'PhishMe' Tool Lets Businesses Spear-Phish Themselves
Web-based service generates self-inflicted targeted attacks to enlighten users, assess risk
July 22, 2008
A new do-it-yourself phishing tool lets enterprises automatically spear-phish their own users.
The new PhishMe software-as-a-service offering is designed to help companies assess their vulnerability to spear phishing, as well as to give their users a real-world taste of these targeted attacks.
Boutique security firm Intrepidus Group, which is made up of some black hat researchers, today rolled out the new Web-based PhishMe service for helping companies find the weakest links in their targeted phishing defense.
Spear phishing attacks target specific organizations or individuals, rather than blanketing large groups of users. A recent report from iDefense Labs found that over 15,000 corporate victims in the past 15 months have been hit by spear phishing attacks.
The concept of unleashing a fake phishing campaign inside your own organization isn’t new -- some companies routinely hire penetration testers or social engineering experts to do the dirty work for them. PhishMe is basically a way to roll your own internal campaign and to collect metrics on how users reacted to the messages.
Rohyt Belani, CEO of Intrepidus, says PhishMe is a spinoff of a service Intrepidus performs for its security clients. “This [PhishMe] is a more scalable solution that can be run across various clients, and it’s cheaper to buy a license from us,” he says. The service ranges from $5,000 to under $50,000 for a one-year license, and Intrepidus runs all the background Web and email servers on its end.
PhishMe is also a gentler way of catching employees falling for a phish. Rather than making them feel punk’d, like some social engineering exploits do, it gives them instant feedback: They are redirected to educational messages and information, including a PhishMe educational comic strip and links to their corporate sites for more information.
“The most important part is that as soon as an employee falls for the simulated phishing attack, they get immediate feedback, training materials... on their screen, telling them this is what it was,” Belani says. “It’s not just 'we did this to you, tricked you, and had fun at your expense.'”
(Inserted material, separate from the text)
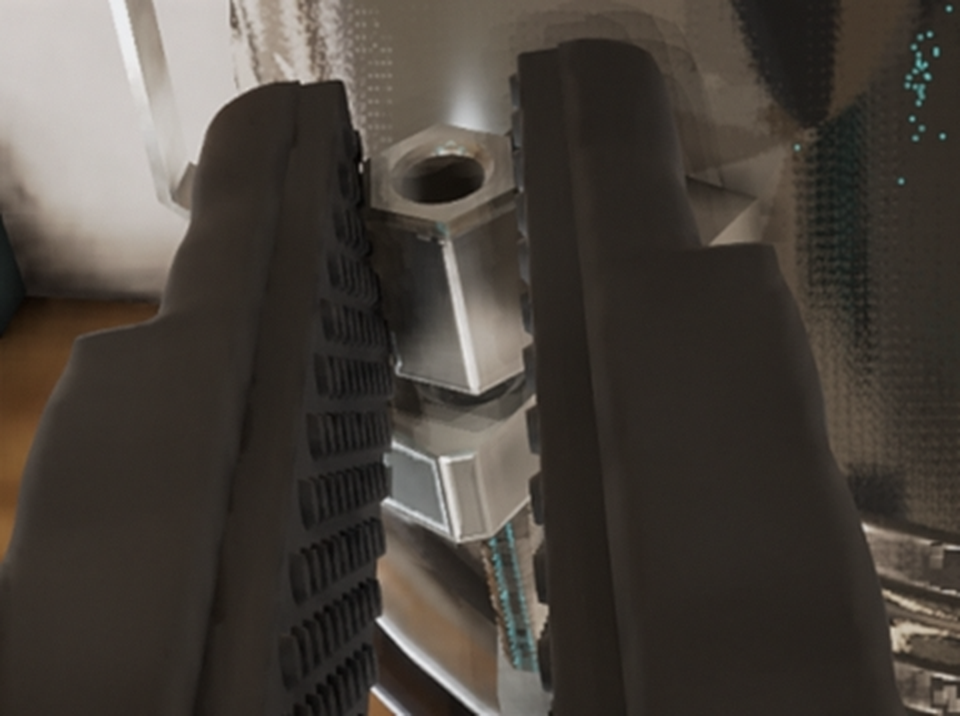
Security experts say the hands-on attack approach is more powerful than a security policy statement or traditional user training. “I think it's one of the simplest and most effective ways at educating [users]," says Robert Hansen (aka “RSnake”), CEO of SecTheory. "I've never thought just telling them what to watch for works.
"This forces them to look at it, and pay attention,” Hansen says. “It's far more real and easy to understand when it's staring you in the face in your inbox.”
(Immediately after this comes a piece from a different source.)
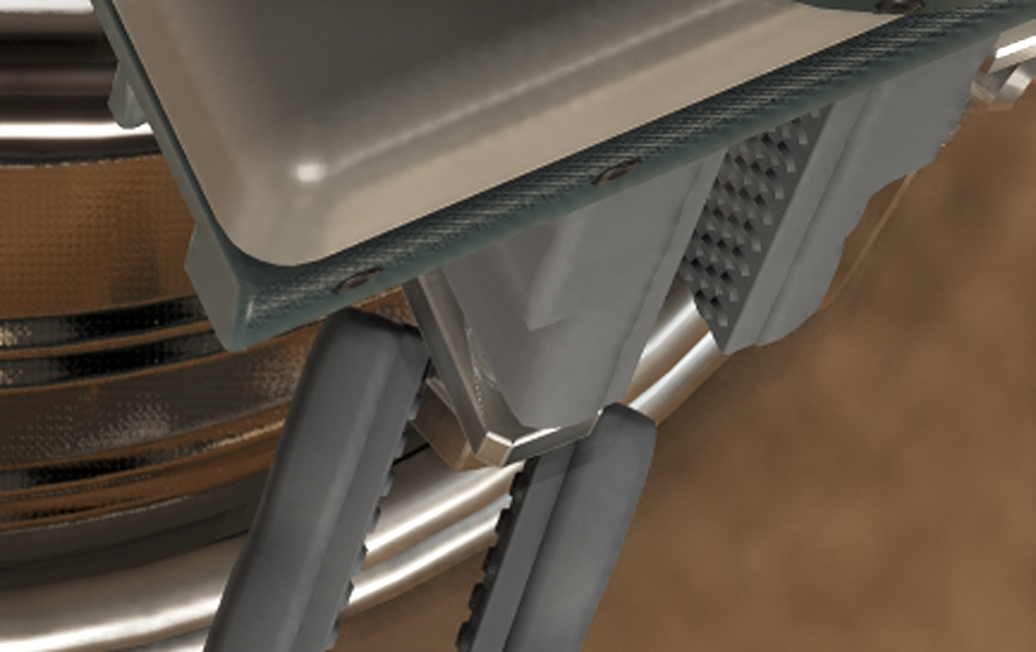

Setting up an attack takes just a few minutes, and PhishMe provides user behavior metrics as well as other trend information. For security reasons, Intrepidus doesn’t collect its clients’ user passwords on its servers. “The only thing we have is the email addresses of our clients,” says Aaron Higgby, CTO of Intrepidus.
PhishMe can be configured for any type of phishing exploit, even the more obviously phony ones that aren’t targeted at any particular organization or person.
But spear phishing campaigns are usually the most difficult phishing attacks to detect, experts say. “They are hard to pick up because they are so close to legitimate emails out there,” Belani says. “You need to train people to focus on the targeted phishing attacks.”
The next version of the service will have options for including benign infected-email attachments, Belani says.